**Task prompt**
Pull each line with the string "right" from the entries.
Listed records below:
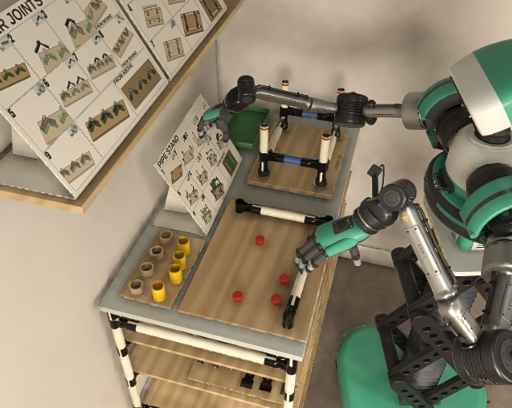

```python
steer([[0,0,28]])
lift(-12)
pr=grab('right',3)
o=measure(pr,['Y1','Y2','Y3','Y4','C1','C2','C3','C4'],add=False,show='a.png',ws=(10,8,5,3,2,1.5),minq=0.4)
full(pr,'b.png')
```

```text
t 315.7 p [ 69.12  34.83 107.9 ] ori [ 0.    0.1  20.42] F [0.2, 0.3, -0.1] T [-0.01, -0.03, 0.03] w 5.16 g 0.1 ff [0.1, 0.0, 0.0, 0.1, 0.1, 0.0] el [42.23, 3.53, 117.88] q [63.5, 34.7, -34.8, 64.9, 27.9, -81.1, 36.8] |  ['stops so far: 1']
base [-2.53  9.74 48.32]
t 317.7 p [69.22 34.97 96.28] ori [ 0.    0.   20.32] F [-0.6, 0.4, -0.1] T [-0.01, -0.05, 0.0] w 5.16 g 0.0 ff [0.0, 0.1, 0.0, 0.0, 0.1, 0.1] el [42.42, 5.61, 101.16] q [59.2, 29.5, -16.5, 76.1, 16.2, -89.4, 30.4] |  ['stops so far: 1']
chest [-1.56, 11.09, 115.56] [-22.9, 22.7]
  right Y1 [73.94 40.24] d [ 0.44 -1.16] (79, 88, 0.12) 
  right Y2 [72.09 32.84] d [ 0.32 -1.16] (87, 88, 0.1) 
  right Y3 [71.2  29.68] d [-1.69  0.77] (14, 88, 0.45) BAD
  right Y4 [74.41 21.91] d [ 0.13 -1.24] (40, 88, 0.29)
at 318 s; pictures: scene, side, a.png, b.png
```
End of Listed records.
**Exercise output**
pr=grab('right',3)
  right Y1 [73.94 40.24] d [ 0.44 -1.16] (79, 88, 0.12) 
  right Y2 [72.09 32.84] d [ 0.32 -1.16] (87, 88, 0.1) 
  right Y3 [71.2  29.68] d [-1.69  0.77] (14, 88, 0.45) BAD
  right Y4 [74.41 21.91] d [ 0.13 -1.24] (40, 88, 0.29)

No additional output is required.